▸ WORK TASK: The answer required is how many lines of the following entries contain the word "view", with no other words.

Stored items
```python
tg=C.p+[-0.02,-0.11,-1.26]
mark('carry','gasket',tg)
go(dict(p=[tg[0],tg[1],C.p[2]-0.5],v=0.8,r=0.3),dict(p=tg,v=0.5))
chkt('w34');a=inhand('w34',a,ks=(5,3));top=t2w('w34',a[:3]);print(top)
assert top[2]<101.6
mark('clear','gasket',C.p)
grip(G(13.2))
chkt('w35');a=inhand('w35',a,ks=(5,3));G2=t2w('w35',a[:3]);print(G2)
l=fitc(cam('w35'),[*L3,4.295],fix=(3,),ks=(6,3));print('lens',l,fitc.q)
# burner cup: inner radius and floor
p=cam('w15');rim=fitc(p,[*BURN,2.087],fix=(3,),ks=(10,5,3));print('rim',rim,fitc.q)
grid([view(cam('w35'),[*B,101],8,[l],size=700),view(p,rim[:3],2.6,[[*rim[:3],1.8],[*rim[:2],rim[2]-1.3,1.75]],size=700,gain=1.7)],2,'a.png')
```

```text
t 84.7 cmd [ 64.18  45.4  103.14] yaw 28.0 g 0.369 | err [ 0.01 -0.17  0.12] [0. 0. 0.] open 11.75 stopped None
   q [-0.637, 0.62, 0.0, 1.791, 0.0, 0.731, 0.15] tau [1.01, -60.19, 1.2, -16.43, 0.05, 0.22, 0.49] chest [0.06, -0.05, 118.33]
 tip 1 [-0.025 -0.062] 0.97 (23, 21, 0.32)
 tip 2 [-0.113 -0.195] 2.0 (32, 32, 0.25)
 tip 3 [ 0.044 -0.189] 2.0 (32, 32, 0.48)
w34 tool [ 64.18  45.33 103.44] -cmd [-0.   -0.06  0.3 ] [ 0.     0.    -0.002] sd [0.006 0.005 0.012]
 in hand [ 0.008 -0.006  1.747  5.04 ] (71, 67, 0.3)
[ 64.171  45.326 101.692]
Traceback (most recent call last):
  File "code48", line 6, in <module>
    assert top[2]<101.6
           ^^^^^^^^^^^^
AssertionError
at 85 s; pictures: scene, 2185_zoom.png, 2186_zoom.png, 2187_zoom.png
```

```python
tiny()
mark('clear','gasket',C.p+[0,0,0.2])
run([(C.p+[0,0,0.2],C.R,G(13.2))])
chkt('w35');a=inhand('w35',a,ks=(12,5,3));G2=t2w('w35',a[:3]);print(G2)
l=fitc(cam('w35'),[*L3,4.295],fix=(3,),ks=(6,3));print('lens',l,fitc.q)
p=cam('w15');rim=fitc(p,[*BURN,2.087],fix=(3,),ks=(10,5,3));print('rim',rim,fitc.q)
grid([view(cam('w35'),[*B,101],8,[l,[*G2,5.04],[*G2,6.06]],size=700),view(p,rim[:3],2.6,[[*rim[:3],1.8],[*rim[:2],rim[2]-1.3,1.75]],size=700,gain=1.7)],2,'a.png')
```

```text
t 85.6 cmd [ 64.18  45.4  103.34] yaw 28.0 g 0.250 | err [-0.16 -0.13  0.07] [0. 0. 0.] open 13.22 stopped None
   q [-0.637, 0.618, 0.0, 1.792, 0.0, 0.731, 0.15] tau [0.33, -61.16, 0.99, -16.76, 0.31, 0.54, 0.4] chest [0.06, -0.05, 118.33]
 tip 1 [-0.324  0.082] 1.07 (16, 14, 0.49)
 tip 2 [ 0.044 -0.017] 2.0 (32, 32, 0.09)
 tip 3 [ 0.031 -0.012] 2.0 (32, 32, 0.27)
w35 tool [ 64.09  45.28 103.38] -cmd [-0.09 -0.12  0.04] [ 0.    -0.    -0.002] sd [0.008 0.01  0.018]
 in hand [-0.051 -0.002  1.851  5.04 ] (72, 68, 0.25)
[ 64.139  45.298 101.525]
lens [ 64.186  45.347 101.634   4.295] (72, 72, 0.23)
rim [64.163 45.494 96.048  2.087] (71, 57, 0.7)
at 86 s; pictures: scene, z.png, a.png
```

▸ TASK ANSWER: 2